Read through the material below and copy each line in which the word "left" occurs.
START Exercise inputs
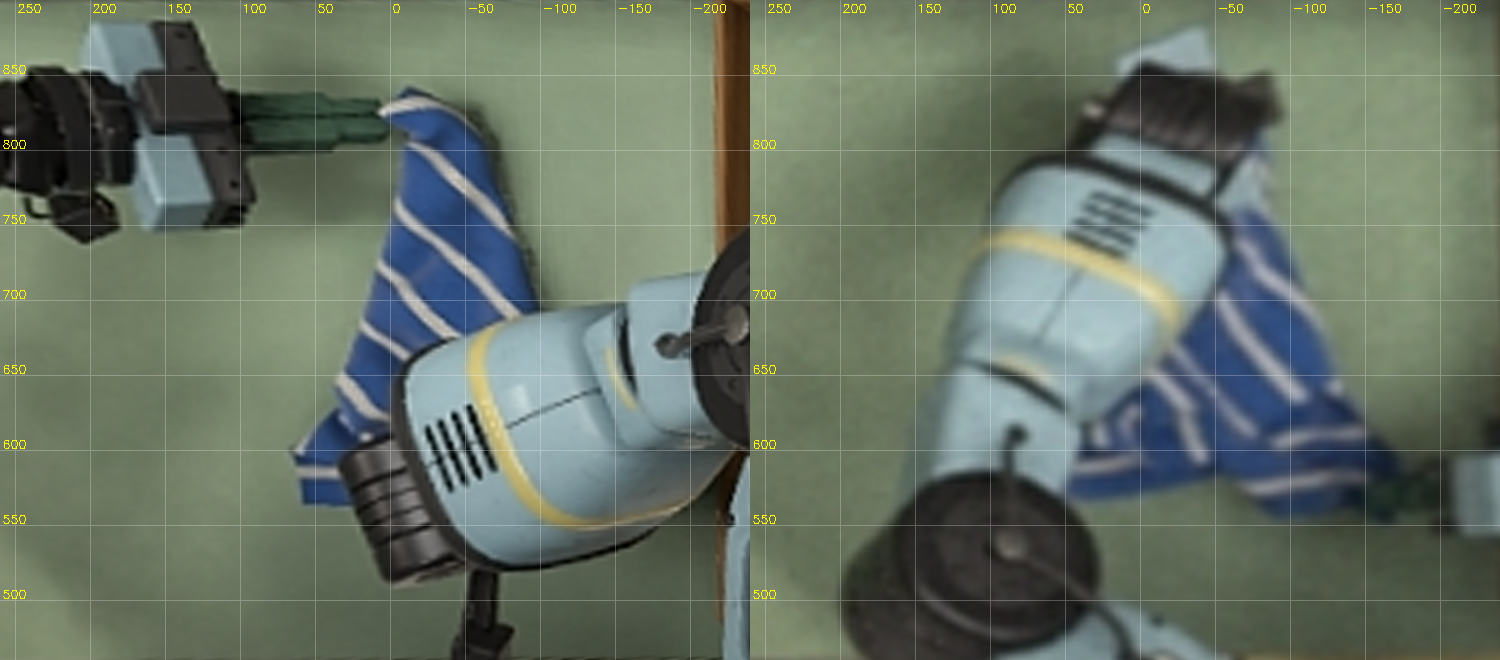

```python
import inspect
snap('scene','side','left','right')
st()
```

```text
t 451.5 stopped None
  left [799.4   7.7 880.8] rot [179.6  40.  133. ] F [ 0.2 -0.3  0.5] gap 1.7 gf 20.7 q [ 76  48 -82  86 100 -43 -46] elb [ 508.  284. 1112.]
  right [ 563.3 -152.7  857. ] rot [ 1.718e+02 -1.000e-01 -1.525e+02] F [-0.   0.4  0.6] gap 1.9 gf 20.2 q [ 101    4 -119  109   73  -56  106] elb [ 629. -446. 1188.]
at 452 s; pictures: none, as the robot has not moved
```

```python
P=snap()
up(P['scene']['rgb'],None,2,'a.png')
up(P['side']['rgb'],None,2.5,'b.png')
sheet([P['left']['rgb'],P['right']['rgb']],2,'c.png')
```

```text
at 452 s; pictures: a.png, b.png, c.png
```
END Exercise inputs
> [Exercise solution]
snap('scene','side','left','right')
  left [799.4   7.7 880.8] rot [179.6  40.  133. ] F [ 0.2 -0.3  0.5] gap 1.7 gf 20.7 q [ 76  48 -82  86 100 -43 -46] elb [ 508.  284. 1112.]
sheet([P['left']['rgb'],P['right']['rgb']],2,'c.png')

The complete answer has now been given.